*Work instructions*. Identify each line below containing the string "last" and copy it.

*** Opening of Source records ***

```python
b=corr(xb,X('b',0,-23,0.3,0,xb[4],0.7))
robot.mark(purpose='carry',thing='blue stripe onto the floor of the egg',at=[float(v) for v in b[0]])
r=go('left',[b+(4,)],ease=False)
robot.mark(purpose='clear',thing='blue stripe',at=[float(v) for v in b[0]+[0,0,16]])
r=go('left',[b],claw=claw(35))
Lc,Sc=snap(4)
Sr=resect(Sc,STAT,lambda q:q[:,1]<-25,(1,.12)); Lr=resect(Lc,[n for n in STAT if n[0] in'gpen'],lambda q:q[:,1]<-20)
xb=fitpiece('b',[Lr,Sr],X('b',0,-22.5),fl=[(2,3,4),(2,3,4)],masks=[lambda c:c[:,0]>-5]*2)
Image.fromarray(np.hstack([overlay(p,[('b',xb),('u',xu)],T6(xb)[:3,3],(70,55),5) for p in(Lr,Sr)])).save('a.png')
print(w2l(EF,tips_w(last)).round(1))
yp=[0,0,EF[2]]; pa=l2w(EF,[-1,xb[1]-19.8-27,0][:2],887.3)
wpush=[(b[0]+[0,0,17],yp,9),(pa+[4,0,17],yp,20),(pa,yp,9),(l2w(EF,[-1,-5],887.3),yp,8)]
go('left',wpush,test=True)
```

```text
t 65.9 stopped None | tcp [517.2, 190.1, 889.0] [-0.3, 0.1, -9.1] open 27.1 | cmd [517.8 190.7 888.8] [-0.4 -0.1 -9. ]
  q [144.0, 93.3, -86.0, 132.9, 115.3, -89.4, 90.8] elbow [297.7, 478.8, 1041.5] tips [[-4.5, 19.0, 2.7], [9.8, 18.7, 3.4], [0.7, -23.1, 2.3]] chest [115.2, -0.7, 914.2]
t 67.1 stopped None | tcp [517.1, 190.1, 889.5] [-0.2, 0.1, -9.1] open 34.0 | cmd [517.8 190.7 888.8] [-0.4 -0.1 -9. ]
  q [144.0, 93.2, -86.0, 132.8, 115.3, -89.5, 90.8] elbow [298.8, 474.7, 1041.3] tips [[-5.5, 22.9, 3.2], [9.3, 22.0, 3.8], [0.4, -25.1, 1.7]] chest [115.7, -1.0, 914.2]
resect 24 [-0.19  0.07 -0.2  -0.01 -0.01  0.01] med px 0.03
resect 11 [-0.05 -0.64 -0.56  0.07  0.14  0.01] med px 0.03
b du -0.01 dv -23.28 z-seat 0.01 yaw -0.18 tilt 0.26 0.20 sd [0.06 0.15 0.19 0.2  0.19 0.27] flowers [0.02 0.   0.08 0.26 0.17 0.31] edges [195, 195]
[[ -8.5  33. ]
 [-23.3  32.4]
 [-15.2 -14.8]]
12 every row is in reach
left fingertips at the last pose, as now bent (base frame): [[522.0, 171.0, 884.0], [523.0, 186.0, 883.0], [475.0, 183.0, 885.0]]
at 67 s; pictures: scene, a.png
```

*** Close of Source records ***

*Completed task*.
print(w2l(EF,tips_w(last)).round(1))
left fingertips at the last pose, as now bent (base frame): [[522.0, 171.0, 884.0], [523.0, 186.0, 883.0], [475.0, 183.0, 885.0]]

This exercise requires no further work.